Playwright and television writer Kermit Frazier began life as a precocious Negro boy growing up in southeast Washington, D.C., during the Civil Rights era of the 1950s and 1960s. As a student at an all–Black elementary school, Kermit was selected for a newly formed honors track at a predominantly white secondary school. Traveling a complex path, Kermit tore down segregation barriers, balanced on an academic pedestal, and battled an internal war of denial against his same-sex attractions. This memoir is not a story about a young man rising from “the hood” but rather a young Black man struggling with stereotypes, identity, and mild dyslexia while straddling two middle-class worlds, Black and white, and striving not to be everyone’s “other.”

About the Author(s)

Kermit Frazier has been a writer as well as a teacher of writing, literature, and theater for nearly 40 years.
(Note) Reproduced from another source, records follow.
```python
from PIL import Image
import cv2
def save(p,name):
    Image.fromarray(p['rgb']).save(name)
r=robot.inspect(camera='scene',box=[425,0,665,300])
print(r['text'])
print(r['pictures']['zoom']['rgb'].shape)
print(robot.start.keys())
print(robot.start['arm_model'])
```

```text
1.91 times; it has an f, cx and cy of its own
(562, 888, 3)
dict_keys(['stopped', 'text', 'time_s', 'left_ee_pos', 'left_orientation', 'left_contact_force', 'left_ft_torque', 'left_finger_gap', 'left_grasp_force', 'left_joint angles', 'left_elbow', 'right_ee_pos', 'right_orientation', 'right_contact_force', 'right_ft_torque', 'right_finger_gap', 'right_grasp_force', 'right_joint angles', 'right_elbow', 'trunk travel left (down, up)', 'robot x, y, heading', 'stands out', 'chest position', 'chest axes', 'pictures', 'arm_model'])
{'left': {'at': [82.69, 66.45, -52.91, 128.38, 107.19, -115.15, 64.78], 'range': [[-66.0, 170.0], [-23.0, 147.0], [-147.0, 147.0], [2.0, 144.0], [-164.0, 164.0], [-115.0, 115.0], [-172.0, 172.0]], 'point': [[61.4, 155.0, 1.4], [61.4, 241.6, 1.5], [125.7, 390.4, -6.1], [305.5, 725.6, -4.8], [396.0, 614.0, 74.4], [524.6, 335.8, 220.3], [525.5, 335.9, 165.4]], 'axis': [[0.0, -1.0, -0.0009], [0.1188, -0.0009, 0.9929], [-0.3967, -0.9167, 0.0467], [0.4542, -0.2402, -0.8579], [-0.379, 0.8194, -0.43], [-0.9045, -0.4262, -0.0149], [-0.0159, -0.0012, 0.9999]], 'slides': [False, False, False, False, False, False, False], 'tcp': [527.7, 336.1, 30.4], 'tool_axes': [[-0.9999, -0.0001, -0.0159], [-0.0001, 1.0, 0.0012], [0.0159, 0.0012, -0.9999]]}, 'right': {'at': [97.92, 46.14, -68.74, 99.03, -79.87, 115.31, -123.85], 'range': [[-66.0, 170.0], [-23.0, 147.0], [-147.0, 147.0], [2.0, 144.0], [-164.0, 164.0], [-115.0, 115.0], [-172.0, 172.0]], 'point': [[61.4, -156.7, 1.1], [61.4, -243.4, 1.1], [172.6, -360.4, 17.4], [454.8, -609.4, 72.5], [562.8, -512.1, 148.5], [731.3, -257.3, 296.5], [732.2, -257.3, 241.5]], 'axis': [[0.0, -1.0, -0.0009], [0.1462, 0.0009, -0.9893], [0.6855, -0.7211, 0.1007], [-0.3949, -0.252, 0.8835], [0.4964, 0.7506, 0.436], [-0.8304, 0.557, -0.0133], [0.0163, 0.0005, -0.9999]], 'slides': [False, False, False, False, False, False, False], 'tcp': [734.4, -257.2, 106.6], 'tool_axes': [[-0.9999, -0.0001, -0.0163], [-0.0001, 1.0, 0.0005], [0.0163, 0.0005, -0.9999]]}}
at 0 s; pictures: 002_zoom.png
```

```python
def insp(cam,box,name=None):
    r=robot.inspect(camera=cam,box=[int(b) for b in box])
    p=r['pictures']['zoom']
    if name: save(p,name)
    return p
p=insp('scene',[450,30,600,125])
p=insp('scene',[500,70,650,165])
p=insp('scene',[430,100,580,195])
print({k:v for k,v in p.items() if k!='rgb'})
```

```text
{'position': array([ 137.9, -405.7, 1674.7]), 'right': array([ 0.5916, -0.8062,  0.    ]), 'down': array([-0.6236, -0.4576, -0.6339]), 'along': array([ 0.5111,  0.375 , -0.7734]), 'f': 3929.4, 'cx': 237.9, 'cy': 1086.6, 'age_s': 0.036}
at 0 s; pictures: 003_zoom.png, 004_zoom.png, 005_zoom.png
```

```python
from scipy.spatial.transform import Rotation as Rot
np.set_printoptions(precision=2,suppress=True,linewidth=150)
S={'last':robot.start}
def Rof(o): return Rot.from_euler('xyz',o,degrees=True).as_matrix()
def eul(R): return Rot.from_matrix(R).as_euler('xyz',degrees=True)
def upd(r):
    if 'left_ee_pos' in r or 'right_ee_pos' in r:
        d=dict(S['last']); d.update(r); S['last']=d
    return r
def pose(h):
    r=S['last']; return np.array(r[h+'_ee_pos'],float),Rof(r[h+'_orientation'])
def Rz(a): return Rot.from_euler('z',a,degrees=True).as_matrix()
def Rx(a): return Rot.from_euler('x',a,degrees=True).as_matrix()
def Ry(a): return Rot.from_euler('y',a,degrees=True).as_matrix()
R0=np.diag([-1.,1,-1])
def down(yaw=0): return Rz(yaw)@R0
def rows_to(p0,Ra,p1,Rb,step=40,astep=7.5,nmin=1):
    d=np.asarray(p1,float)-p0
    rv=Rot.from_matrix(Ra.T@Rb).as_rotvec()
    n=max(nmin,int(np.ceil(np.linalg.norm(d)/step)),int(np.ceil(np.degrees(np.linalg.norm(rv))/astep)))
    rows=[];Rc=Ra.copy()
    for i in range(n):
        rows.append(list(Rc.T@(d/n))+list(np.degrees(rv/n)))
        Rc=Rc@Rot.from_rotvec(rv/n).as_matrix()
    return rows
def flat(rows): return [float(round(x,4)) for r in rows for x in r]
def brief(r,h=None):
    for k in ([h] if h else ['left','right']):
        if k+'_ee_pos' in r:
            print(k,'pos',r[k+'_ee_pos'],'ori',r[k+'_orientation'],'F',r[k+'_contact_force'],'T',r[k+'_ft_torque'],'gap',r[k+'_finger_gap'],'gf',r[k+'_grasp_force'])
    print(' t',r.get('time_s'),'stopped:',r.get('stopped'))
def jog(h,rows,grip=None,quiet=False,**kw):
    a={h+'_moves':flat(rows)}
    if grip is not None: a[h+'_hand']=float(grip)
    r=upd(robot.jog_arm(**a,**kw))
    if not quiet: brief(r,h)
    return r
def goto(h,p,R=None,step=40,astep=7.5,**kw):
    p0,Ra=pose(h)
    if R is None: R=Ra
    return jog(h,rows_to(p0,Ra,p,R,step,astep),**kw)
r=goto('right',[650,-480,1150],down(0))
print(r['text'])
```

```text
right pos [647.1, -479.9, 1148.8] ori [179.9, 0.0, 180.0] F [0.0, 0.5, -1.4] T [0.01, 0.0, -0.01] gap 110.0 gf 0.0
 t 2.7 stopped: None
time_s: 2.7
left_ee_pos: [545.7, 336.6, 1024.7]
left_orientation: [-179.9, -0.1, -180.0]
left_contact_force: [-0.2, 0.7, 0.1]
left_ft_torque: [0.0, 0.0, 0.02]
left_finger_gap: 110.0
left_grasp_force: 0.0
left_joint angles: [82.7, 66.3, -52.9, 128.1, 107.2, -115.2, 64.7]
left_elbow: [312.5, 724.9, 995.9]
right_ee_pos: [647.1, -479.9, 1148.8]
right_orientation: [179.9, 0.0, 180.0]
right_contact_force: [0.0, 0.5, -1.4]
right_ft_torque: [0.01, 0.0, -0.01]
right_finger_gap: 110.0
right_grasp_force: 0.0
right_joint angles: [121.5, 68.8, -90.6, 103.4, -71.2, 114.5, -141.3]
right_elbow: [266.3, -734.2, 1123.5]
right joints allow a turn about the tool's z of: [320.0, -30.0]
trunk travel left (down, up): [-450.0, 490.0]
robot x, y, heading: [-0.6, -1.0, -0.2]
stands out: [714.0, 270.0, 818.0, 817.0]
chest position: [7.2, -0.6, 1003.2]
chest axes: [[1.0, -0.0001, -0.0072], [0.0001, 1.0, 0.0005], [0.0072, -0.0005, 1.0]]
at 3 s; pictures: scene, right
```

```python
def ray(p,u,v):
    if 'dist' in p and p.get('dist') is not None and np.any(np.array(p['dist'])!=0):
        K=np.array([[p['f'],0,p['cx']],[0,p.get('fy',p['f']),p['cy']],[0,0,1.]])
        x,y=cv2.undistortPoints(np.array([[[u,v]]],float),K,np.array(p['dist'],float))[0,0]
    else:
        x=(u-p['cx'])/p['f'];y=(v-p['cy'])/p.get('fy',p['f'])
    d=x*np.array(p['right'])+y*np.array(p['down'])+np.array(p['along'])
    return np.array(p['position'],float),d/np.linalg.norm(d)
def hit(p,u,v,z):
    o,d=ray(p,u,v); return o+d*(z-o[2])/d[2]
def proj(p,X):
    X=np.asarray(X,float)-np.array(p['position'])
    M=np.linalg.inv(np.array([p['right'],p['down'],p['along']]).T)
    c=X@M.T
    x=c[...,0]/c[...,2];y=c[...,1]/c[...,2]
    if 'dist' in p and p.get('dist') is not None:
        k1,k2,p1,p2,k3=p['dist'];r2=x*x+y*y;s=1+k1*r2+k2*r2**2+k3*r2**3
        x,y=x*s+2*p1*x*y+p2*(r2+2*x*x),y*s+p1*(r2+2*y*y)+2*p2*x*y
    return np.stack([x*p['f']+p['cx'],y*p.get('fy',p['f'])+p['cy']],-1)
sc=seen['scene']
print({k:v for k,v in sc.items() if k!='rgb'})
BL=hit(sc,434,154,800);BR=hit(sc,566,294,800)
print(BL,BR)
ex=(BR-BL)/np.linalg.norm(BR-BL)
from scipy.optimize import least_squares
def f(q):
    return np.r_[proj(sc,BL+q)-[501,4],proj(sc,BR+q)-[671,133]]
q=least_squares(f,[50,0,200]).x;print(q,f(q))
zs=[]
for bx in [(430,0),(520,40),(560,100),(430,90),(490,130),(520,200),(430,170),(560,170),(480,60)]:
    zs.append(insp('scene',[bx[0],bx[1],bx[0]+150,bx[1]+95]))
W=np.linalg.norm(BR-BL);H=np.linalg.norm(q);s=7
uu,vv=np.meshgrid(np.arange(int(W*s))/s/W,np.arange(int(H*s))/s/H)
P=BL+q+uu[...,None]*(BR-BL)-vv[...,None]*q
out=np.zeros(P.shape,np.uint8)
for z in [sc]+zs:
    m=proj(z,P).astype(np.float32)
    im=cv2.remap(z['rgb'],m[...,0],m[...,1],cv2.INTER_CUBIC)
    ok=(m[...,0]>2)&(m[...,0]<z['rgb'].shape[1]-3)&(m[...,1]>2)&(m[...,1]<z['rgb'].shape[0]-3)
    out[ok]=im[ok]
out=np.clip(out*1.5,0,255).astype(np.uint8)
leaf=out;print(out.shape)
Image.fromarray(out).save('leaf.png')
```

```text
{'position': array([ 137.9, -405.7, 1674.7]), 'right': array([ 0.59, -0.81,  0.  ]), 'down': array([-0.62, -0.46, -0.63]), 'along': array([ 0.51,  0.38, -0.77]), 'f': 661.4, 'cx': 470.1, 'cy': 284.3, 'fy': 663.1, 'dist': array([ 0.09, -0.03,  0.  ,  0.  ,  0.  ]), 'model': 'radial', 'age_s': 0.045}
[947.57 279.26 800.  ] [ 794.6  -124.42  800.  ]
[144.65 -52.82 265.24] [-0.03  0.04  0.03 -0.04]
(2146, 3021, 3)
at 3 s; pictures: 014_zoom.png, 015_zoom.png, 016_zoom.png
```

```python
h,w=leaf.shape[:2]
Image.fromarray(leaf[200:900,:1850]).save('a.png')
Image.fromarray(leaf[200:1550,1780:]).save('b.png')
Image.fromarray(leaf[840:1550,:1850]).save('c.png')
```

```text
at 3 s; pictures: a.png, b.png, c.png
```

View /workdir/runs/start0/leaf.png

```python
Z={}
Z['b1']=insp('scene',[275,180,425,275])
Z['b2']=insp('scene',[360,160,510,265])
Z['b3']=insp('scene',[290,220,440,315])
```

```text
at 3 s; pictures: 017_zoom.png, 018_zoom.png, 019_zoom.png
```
His plays have been produced in New York and around the country at such theaters as the New Federal Theatre, Baltimore Center Stage, the Milwaukee Repertory Theatre, and the First Stage Children’s Theatre. He has written for such television series as Ghostwriter (which he helped to create), Gullah Gullah Island, Married People and The Wonder Pets. His articles, reviews, and short stories have appeared in several magazines and journals, including Callaloo, The Missouri Review, Green Mountains Review, The Chicago Review, American Theatre, Black World, Essence and The New York Times Book Review. He lives in Brooklyn, New York.

Bibliographic Details

Kermit Frazier

Format: softcover (6 x 9)
Pages: 183
Bibliographic Info: 18 photos, index
Copyright Date: 2022
pISBN: 978-1-4766-8842-8
eISBN: 978-1-4766-4741-8
Imprint: McFarland

Table of Contents

Acknowledgments  ix
Prologue  1
Drive  5
Snow  34
Pee  52
Reading Apprehension  68
How I Danced  82
Fire  99
Of Crickets and Boys  108
Ironing  141
Geometry  150
Flux: An Afterword  167

Book Reviews & Awards

• “Succeeds in its deft accumulation of small, quiet epiphanies…a probing, engaging account of the indelible moments that formed a writer.”—Kirkus Reviews

• “Black boys who become writers have much to tell. Kermit Frazier’s First Acts: A Black Playwright Comes of Age is America’s story, a coming of age story. Frazier’s world is one of shyness, loneliness, and depression. Such a world creates the puzzle he must navigate into manhood. The center piece of this memoir finds Frazier writing about dyslexia and his reading problems, as well as discovering his true sexual identity. This book is a portrait of a black boy as a young man. A journey through sports, parties, and Boy Scout camps. As the country moves away from segregation, Frazier finds himself moving into a better understanding of himself. He exhibits tough love when it comes to loving the man he has become. Filled with honesty and confession, Frazier’s book should be of comfort to beautiful black boys waiting to be born.”—E. Ethelbert Miller, writer and literary activist, host of On The Margin (WPFW 89. 3FM)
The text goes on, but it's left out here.